CureVac, Shares

CureVac Shares Cease Trading Following BioNTech Acquisition

16.01.2026 - 08:42:04

CureVac NL0015436031

The independent public market journey of German mRNA specialist CureVac has concluded. As of today, January 16, 2026, the company's shares are no longer listed on any stock exchange, marking the final step in its acquisition by fellow German biotech firm BioNTech. The ticker symbol "CVAC" has been permanently removed from the Nasdaq, where it was formerly traded.

The path to this delisting began with an agreement announced in June 2025. BioNTech valued CureVac at approximately $1.25 billion in an all-stock transaction. The exchange offer closed on December 18, 2025, having attracted 195,341,219 CureVac shares, representing 86.75% of the outstanding capital.

Key terms of the completed deal include:

  • Exchange Ratio: 0.05363 BioNTech American Depositary Shares (ADS) for each CureVac share.
  • Implied Value: This ratio translated to a value of $5.46 per CureVac share at the time of the initial announcement.
  • Acquisition Completion: The takeover was formally completed on January 6, 2026.
  • Delisting Effective Date: The official removal from the Nasdaq occurred today, January 16, 2026.

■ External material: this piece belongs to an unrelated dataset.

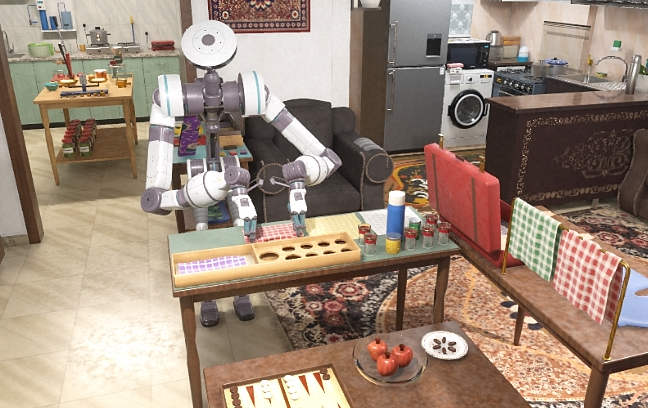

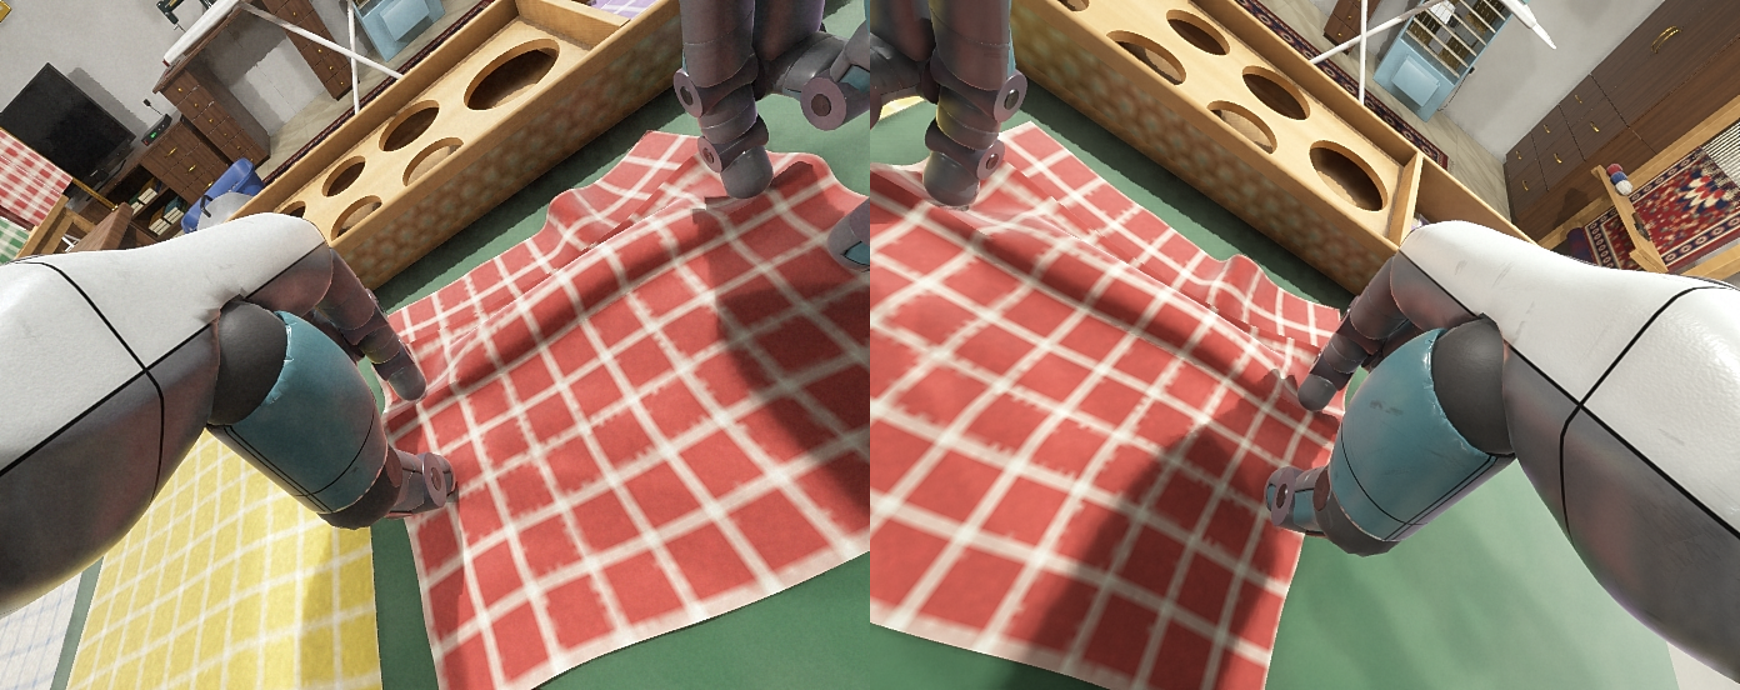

The remaining minority holdings were transferred to BioNTech in early January via a squeeze-out procedure. Legally, the entity CureVac Merger B.V. has now replaced the former CureVac SE through a statutory merger.

Trading Halt Preceded Final Delisting

Trading in CureVac securities was actually suspended prior to the market open on January 6, 2026, immediately following the completion of the restructuring. The company notified the Nasdaq of the closed transaction and simultaneously filed a Form 25 with the U.S. Securities and Exchange Commission (SEC) to initiate the formal delisting process.

Should investors sell immediately? Or is it worth buying CureVac?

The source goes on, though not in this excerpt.